We are on the final countdown to Number 500. Next week, on Monday, August 31, I will be celebrating my 500th Anniversary episode, where I will talk about some of the key changes I have seen in compliance over the past 10 years, plus highlights from some of my 500 podcasts. Today on the FCPA Compliance Report, I post Episode 497, which is an interview with Jonathan Armstrong. Armstrong is a long-time data privacy/data protection professional and co-founder of Cordery Compliance. We visit about the changes brought by the UK Bribery Act (UKBA), General Data Protection Regulation (GDPR) and the UK Modern Slavery Act for the compliance professional.

Jonathan extends congratulations to the FCPA Compliance Report for its 500th Anniversary on behalf of the Queen.

10 years ago seems to be somewhat of a different world. The UK Bribery Act was passed in 2010 and became effective in 2011. While UK privacy and data protection laws existed prior to this time, GDPR had not yet come into existence. Of course, the UK Modern Slavery Act was passed in 2015. Now these laws are moving almost exponentially in terms of their fines, penalties and impact on compliance.

Max Schrems was in university in 2011 and he literally changed the world. He caused the mass of the US administration and the European Commission flying over the Atlantic to meet with each other, to put in place Privacy Shield in response to the criticism of Safe Harbor. Now they are getting ready to do the whole thing again, because Schrems and his team have effectively knocked out the privilege known as Privacy Shield, just as he did with Safe Harbor.

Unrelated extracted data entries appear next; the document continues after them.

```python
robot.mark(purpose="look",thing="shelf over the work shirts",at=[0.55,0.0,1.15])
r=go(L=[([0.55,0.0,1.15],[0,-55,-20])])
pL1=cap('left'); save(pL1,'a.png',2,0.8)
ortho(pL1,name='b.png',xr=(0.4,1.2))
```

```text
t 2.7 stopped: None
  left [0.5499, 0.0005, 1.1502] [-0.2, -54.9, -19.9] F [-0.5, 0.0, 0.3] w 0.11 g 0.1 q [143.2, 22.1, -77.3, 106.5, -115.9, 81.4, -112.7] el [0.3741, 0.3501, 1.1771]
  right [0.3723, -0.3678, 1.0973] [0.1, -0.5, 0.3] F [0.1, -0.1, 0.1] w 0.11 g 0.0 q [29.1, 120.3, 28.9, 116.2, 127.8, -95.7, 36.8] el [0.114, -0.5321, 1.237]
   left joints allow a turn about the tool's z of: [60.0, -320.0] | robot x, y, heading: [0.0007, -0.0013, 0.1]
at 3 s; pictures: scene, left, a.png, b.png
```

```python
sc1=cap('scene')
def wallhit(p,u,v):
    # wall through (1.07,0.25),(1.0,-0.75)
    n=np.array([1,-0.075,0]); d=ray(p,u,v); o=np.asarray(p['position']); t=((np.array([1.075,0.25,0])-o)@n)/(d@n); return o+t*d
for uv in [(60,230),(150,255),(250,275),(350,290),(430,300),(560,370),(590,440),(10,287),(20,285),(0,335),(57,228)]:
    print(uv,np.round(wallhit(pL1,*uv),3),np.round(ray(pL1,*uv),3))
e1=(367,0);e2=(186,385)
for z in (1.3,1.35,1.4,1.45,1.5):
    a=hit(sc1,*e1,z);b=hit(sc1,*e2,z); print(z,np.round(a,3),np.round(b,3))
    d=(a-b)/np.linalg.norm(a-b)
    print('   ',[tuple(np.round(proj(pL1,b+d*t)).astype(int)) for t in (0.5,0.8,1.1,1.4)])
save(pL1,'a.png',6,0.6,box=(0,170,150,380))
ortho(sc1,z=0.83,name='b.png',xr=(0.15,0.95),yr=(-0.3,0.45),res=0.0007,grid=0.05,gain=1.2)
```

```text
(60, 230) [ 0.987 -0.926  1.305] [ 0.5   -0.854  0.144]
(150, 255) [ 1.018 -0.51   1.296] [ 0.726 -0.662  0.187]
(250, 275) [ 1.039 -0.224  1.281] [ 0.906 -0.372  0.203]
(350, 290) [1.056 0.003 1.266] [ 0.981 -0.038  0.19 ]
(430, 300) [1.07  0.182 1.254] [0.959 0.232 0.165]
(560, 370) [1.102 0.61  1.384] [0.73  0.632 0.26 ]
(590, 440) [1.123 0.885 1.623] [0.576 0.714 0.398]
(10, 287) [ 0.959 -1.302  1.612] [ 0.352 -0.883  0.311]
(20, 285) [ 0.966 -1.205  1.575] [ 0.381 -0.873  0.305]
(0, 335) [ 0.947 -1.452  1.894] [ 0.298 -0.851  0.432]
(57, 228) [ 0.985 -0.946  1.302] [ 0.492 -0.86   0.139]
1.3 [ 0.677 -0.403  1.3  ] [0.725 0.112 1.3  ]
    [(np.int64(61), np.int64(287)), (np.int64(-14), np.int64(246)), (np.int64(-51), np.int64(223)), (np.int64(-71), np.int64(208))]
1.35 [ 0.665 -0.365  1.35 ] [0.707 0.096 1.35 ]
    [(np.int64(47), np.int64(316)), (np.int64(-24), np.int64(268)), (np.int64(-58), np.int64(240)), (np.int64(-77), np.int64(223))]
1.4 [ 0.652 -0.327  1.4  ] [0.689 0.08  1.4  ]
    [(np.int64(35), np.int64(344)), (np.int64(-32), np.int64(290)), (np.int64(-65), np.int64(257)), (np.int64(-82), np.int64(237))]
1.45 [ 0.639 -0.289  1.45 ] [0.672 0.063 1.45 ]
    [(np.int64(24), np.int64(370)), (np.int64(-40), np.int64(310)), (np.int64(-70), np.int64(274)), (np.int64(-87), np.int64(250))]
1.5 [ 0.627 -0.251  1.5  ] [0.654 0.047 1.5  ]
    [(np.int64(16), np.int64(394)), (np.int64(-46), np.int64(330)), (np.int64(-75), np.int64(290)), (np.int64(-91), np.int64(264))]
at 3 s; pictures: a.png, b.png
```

Another area explored is the UK picking up the challenge of updating is 1900 era anti-bribery law, with the passage of the Bribery Act of 2010. As Armstrong noted, this put “a new sheriff in town”. It also brought the UK’s Serious Fraud Office (SFO) to the international stage as an enforcer. This role was borne out by the Roll-Royce international anti-corruption enforcement action, which was headed up by the SFO and facilitated by the US and Brazil. This new UK law obviously influenced other countries to pass anti-corruption legislation in the European Union (EU) and beyond. Both France and Brazil come to mind.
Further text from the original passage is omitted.